India's market watchdog has started a probe into auto parts maker Castex Technologies, after investors alleged it manipulated its stock to trigger the conversion of bonds into equity, a source with direct knowledge of the matter said.
Castex's stock price more than quadrupled in the three months to end-June, triggering the mandatory conversion of $130 million of bonds into company equity. The shares subsequently fell sharply.
The company was not immediately available for comment on Friday.

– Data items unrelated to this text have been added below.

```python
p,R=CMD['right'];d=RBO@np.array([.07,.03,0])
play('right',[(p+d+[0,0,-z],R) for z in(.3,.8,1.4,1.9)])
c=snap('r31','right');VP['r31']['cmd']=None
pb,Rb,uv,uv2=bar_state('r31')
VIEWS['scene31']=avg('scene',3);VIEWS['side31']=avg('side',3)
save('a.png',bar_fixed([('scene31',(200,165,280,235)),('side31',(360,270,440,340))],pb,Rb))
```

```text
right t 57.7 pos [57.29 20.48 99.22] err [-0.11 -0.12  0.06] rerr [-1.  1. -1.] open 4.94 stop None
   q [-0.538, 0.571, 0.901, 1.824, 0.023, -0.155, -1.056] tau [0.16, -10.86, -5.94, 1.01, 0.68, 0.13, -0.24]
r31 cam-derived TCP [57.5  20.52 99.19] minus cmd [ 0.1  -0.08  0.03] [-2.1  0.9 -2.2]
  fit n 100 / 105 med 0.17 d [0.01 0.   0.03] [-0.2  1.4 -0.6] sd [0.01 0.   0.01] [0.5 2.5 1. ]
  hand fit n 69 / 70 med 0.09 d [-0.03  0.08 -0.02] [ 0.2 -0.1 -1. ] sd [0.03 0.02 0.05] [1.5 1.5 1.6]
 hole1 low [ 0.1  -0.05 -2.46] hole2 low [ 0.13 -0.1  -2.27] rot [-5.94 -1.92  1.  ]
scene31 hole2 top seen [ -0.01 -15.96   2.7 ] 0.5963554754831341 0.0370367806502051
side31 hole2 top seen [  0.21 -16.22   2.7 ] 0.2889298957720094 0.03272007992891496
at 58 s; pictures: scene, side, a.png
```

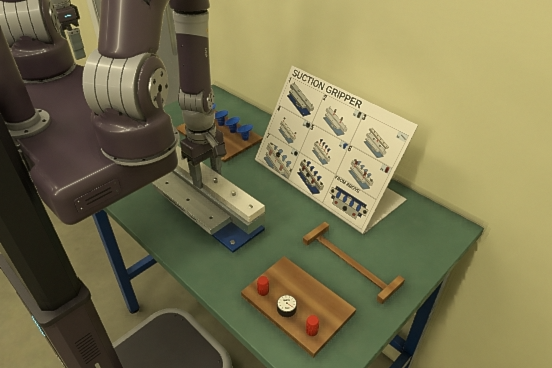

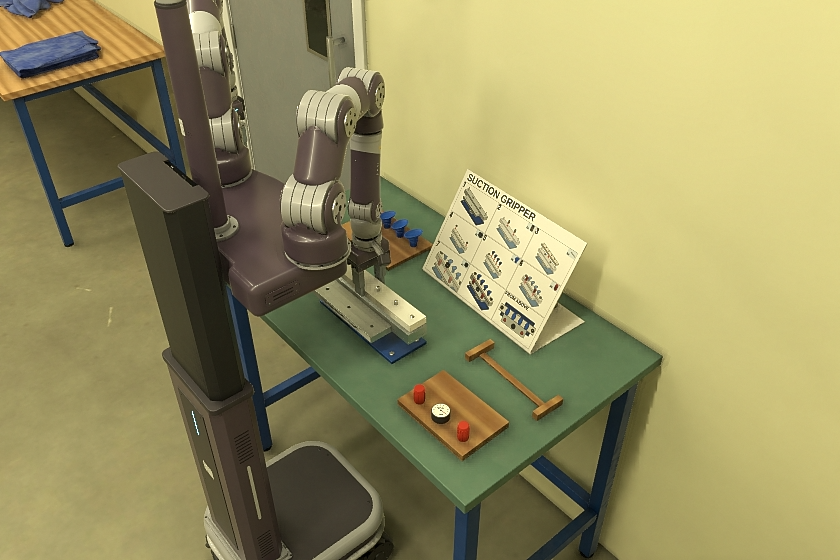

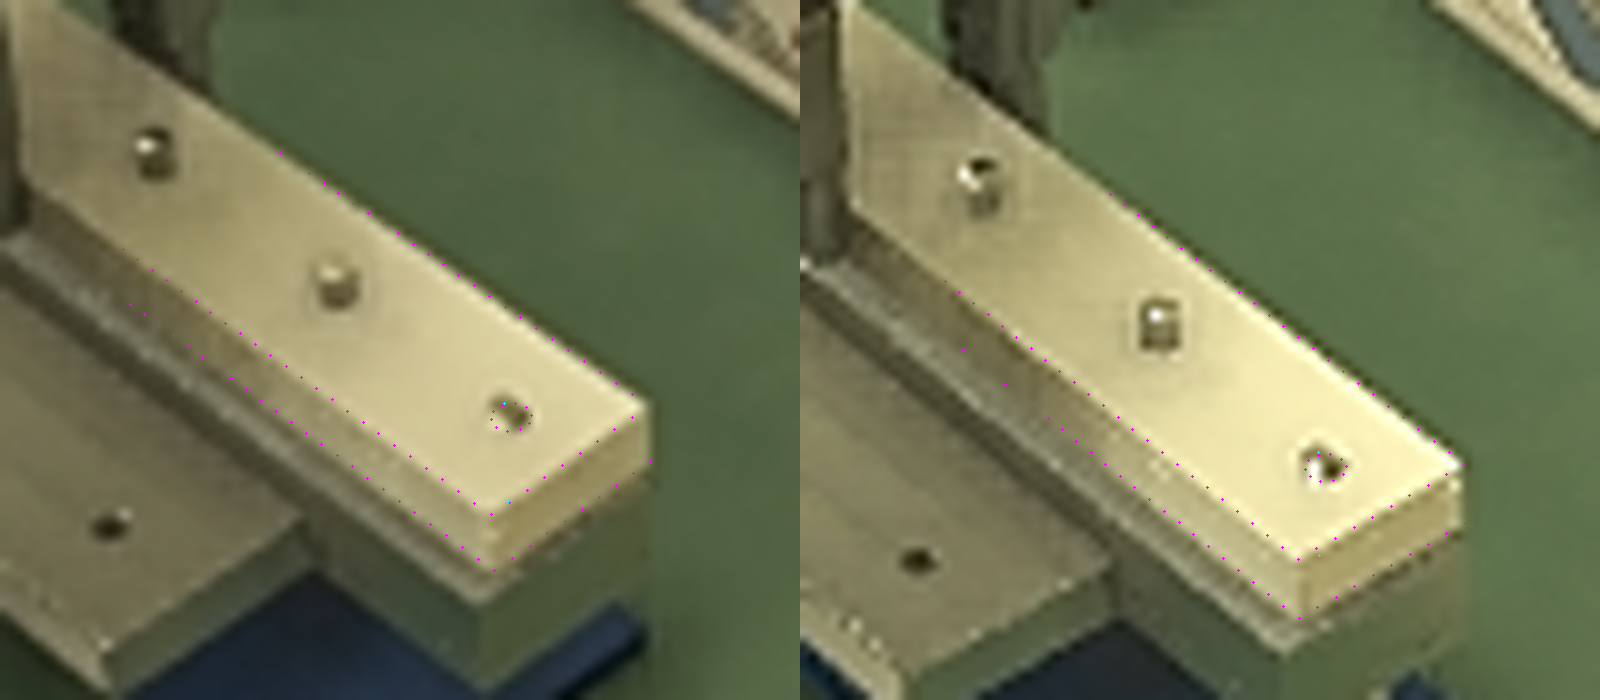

Last week it denied in a stock exchange filing that it had engaged in "unfair practices", submitted after local media reports of bondholder claims about share price moves.
The allegations against Castex throw a spotlight on the quality of corporate oversight at a time when India is campaigning to attract billions in foreign cash to fuel its economic recovery.
"We have received complaints and are looking into whether there is evidence of any wrongdoing," said the source, who declined to be named as the case is not public.
He said the Securities and Exchange Board of India (SEBI) had asked for detailed trading data of the company's shares from the stock exchanges and will now analyse the data.
A representative for the regulator was not immediately available for comment.
According to a 2012 covenant, conversion of the Castex bonds, originally due in 2017, would be triggered if the company's shares traded above a certain threshold for a month.
The stock soared from April to June but lost 90 percent of their value from a peak of Rs 363.1 on July 13. Bondholders complained to regulators, alleging that the company had artificially boosted the price to trigger a mandatory bond conversion and reduce its debt burden.
London-based law firm Quinn Emanuel Urquhart & Sullivan, which represents the Castex bondholders, accused the company of manipulating its stock in a letter sent to SEBI and reviewed by Reuters.
SEBI has stepped up its fight against market manipulation but Castex bondholders criticised its lack of response to the sharp rise in the company's shares.
"What the regulator should have done very early on is suspend the trading of the stock," East said.